Toutes les fois que nous constatons chez un enfant que des mouvements très nets de répétition se produisent, nous l'interrogeons après avoir arrêté sa main; nous croyons utile de savoir, par son témoignage, comment il se rend compte des mouvements de sa main. Cette interrogation est d'autant plus utile qu'on pourrait soupçonner que si un enfant a répété indéfiniment un certain mouvement que j'ai imprimé à sa main ou à son bras, c'est parce qu'il a mal compris l'expérience et qu'il a cru à tort qu'il devait répéter volontairement ce mouvement. Il faut donc s'entendre avec lui et dissiper toute équivoque. Je dirai d'abord que mes sujets ont tous, sans exception, la connaissance de leurs mouvements; ils savent que leur main vient de se mouvoir. Les conditions d'expérience, jointes à leur personnalité psychique, n'ont point permis la production d'une anesthésie de la main ou du bras: j'entends par là une anesthésie profonde, comparable à celle d'une hystérique. Après avoir constaté qu'ils ont eu conscience de leurs mouvements, je leur demande si, en exécutant ces mouvements, ils ont résisté à l'impulsion que j'ai donnée au balancier, ou bien s'ils l'ont aidée, ou bien encore s'ils sont restés complètement inactifs, n'aidant pas et ne résistant pas. Cette demande provoque des réponses très variables; l'enfant est souvent en état de doute et semble un peu répondre au hasard, après avoir épié l'expérimentateur pour deviner sa pensée; cet enfant-là ne sait rien au juste. D'autres pensent avoir un peu résisté; d'autres enfin, et ce sont les plus nombreux, reconnaissent qu'ils ont aidé le mouvement de l'expérimentateur.

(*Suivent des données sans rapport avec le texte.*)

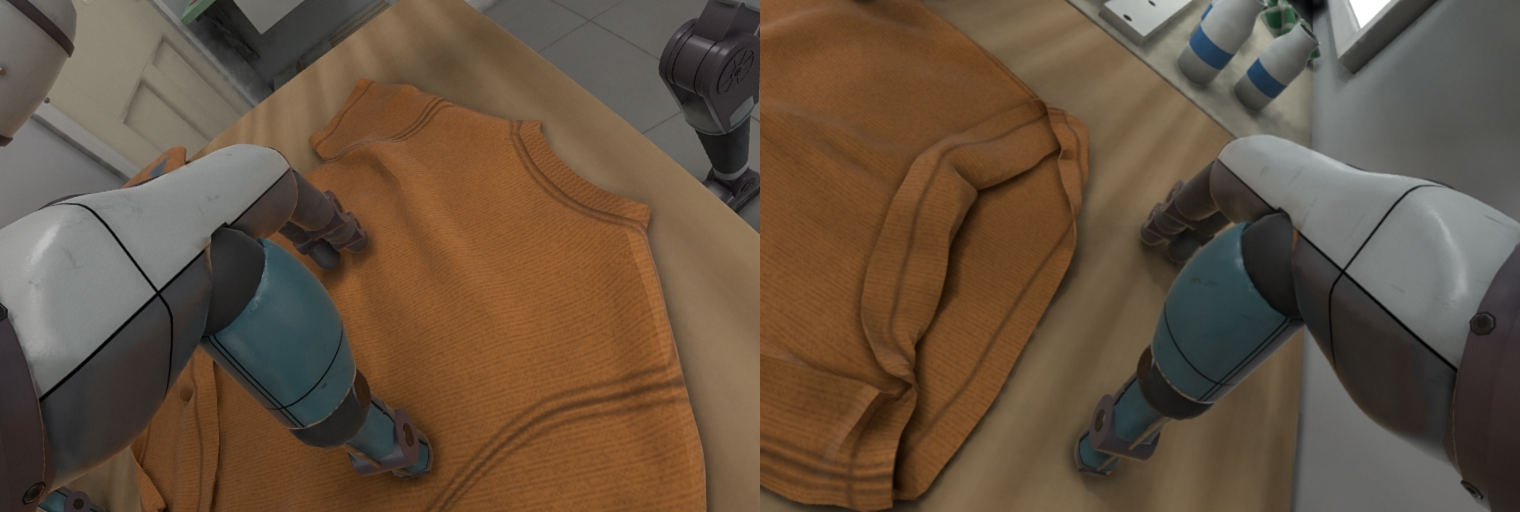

Je vais maintenant passer en revue quelques-uns de nos sujets.
DEW.—Après un amorçage de 20 mouvements, sa main commence à répéter les mouvements sur le balancier, pendant qu'il suit les battements du métronome; les deux mouvements sont bien rythmés. Quand le sujet a fait 30 mouvements de répétition, nous l'arrêtons, et nous l'interrogeons; nous le prions de nous dire s'il a, comme c'était convenu, laissé sa main aller, ou s'il nous a aidé à faire le mouvement: il reste indécis; nous le prions alors de recommencer en prenant soin de ne pas aider notre mouvement. A la suite de cette remarque, les mouvements subconscients sont bien diminués; on n'en compte plus que 3, après chacune de nos tentatives d'amorçage. Le sujet a donc pu reprendre le contrôle de ses mouvements.